Mam problem z tym betonowym szambem. Poradźcie mi co z tym zrobić żeby zasłonić to paskudzwo. W zeszłym roku posadziłam jałowce płożące ale niestety musiałam je przesadzić z uwagi na notoryczne traktowanie kosiarką...
no i nie wiem co dalej macie jakieś pomysły?
Może kupić dywanik ze sztucznej trawy i przykrywać... albo wyciachać dookoła kwadratową rabatę posadzić bluszcz, jego długie pędy powinny zakryć beton, a boki przy trawniku przycinać.

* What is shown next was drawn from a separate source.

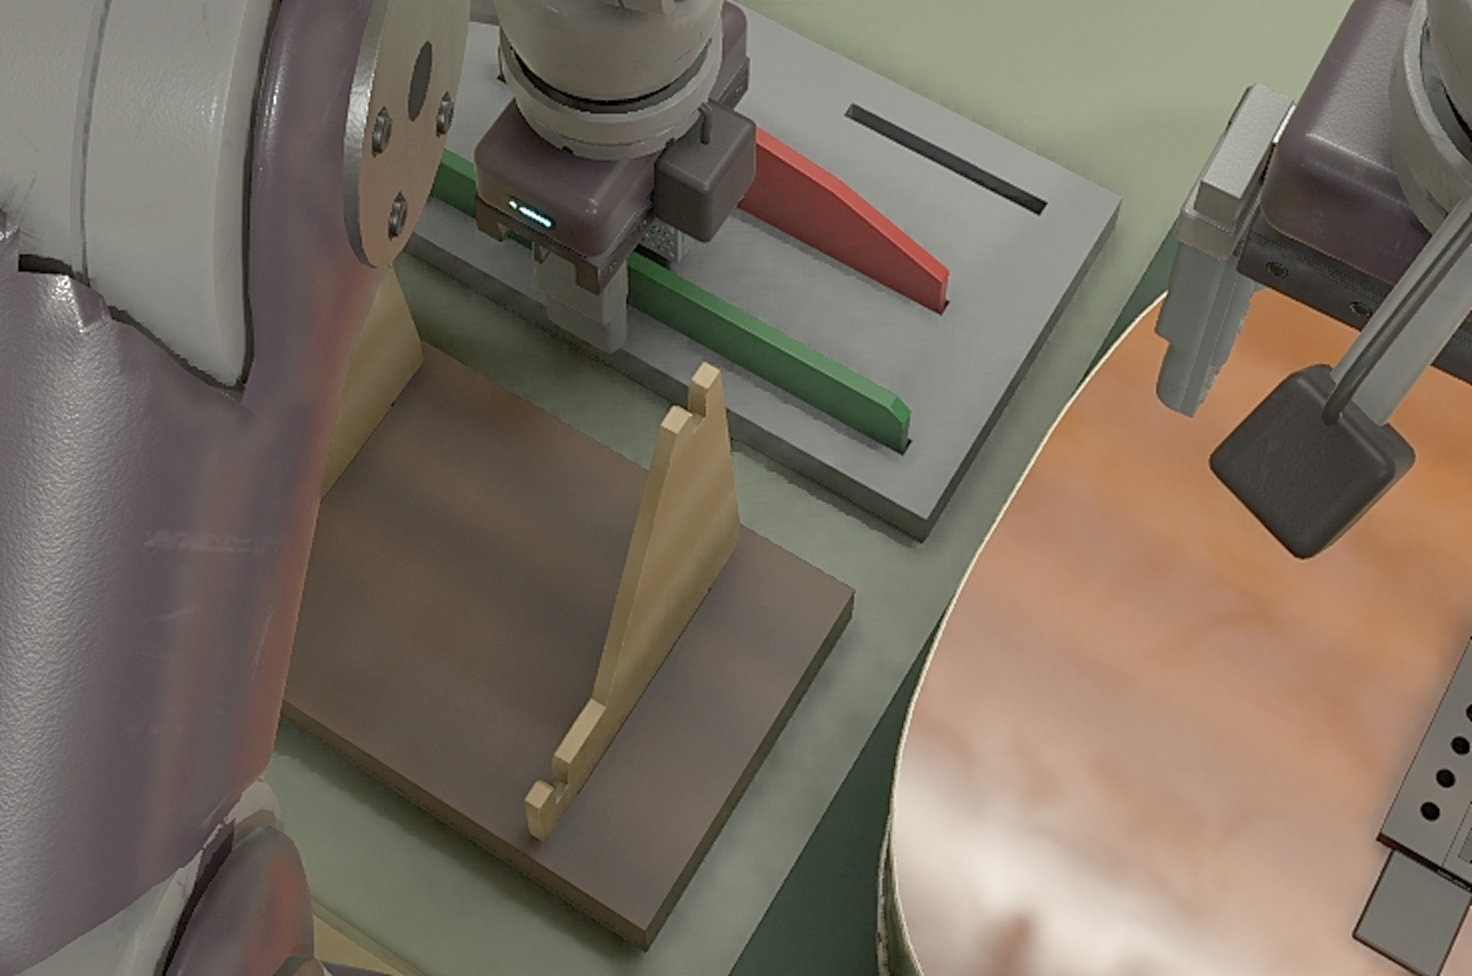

ps.też miałam problem z szambami, szukałam długo co by tu i jakby tu. Posadziłam narożnik z bukszpanu i bluszcz miał zarosnąć szamba, gdy sie naprzesadzałam i nakopal to gmina kanalizację zaczęła robić. I tak mi jeszcze jedno zostało niezasypane, albo zarośnie bluszczem albo zasypiemy.
Sztuczna trawa odpada ale rabata dookoła mogłaby być, muszę pomyśleć.
no u mnie też ma być kanalizacja, miała ruszyć już tej wiosny ale nie wiem czy coś się nie przesunie, zlikwidować też nie chcemy bo jak już ta kanalizacja ruszy to chcemy poprowadzić rynny do tego szamba żeby zbierać deszczówkę do podlewania... niestety mam ten niefart że jakoś teść to wysoko wybetonował i słabo wygląda...
Nikt już mi nie podpowie w sprawie tego ohydnego szamba??
Zdecydowałam się na bluszcz ale teraz myślę czy jeszcze tam czegoś nie posadzić??